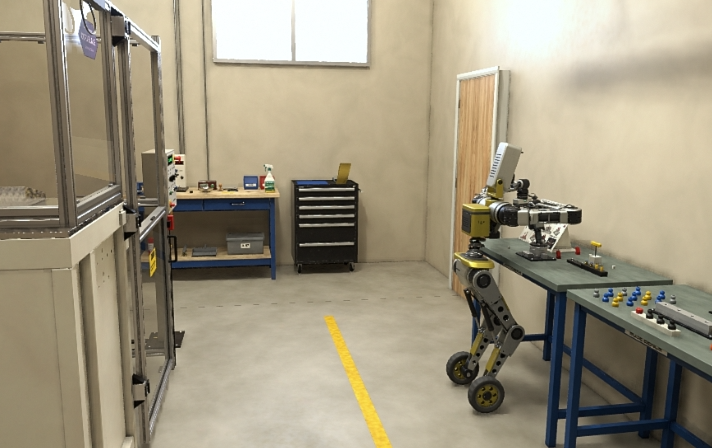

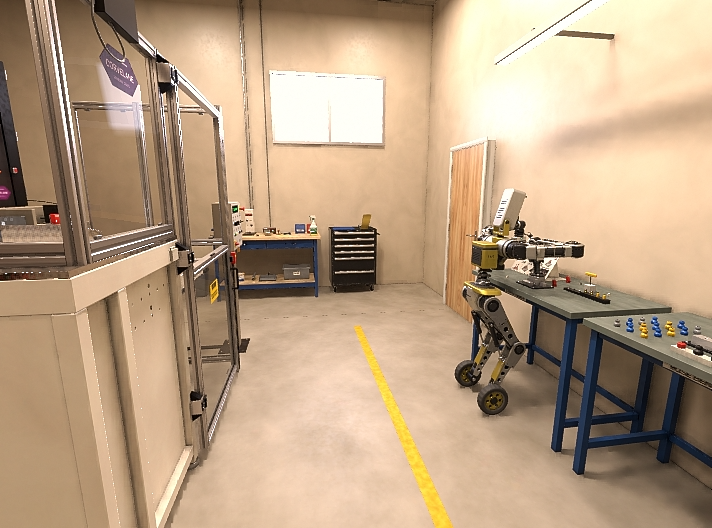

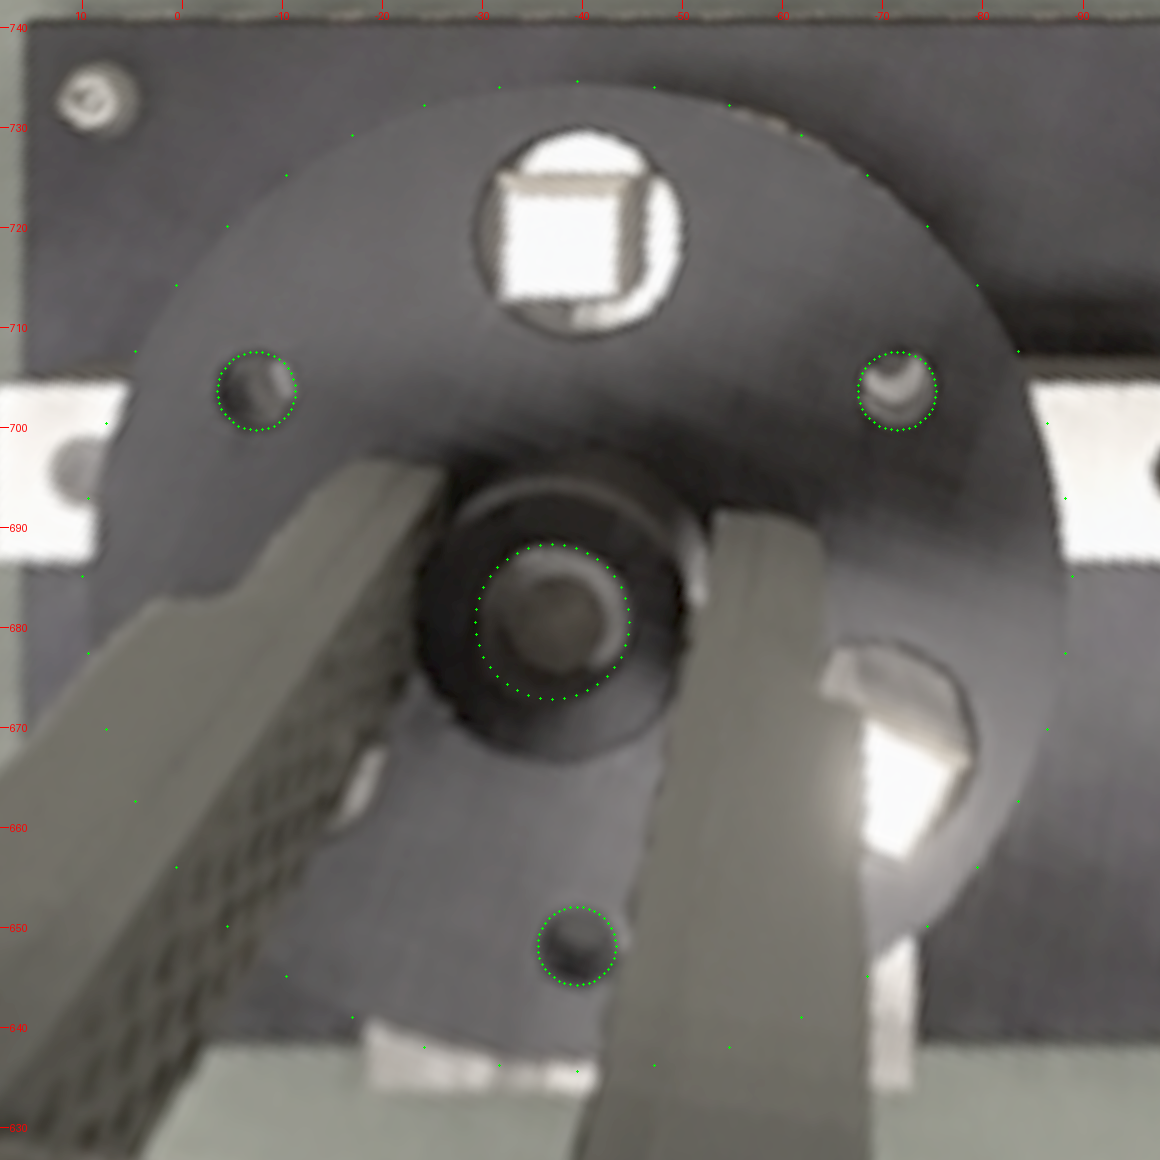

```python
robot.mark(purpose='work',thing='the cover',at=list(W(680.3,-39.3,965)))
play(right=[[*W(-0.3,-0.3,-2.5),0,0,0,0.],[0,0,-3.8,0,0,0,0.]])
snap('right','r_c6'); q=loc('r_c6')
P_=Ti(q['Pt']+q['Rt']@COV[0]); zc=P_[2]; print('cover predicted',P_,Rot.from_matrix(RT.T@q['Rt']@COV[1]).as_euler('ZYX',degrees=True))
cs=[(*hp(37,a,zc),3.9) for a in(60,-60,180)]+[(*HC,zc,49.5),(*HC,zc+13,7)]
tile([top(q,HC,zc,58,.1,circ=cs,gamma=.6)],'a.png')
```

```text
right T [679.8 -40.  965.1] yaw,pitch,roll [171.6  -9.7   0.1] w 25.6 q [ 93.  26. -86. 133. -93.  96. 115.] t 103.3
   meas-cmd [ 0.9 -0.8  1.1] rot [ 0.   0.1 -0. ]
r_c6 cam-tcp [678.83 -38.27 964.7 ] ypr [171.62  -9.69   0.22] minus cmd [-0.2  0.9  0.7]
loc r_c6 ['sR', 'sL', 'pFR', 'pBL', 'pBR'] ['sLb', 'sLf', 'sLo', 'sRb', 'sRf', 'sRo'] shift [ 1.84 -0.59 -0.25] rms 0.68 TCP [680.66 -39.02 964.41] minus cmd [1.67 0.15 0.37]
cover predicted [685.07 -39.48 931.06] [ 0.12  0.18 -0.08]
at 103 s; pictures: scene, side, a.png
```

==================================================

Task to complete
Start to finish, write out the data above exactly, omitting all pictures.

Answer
```python
robot.mark(purpose='work',thing='the cover',at=list(W(680.3,-39.3,965)))
play(right=[[*W(-0.3,-0.3,-2.5),0,0,0,0.],[0,0,-3.8,0,0,0,0.]])
snap('right','r_c6'); q=loc('r_c6')
P_=Ti(q['Pt']+q['Rt']@COV[0]); zc=P_[2]; print('cover predicted',P_,Rot.from_matrix(RT.T@q['Rt']@COV[1]).as_euler('ZYX',degrees=True))
cs=[(*hp(37,a,zc),3.9) for a in(60,-60,180)]+[(*HC,zc,49.5),(*HC,zc+13,7)]
tile([top(q,HC,zc,58,.1,circ=cs,gamma=.6)],'a.png')
```

```text
right T [679.8 -40.  965.1] yaw,pitch,roll [171.6  -9.7   0.1] w 25.6 q [ 93.  26. -86. 133. -93.  96. 115.] t 103.3
   meas-cmd [ 0.9 -0.8  1.1] rot [ 0.   0.1 -0. ]
r_c6 cam-tcp [678.83 -38.27 964.7 ] ypr [171.62  -9.69   0.22] minus cmd [-0.2  0.9  0.7]
loc r_c6 ['sR', 'sL', 'pFR', 'pBL', 'pBR'] ['sLb', 'sLf', 'sLo', 'sRb', 'sRf', 'sRo'] shift [ 1.84 -0.59 -0.25] rms 0.68 TCP [680.66 -39.02 964.41] minus cmd [1.67 0.15 0.37]
cover predicted [685.07 -39.48 931.06] [ 0.12  0.18 -0.08]
at 103 s; pictures: scene, side, a.png
```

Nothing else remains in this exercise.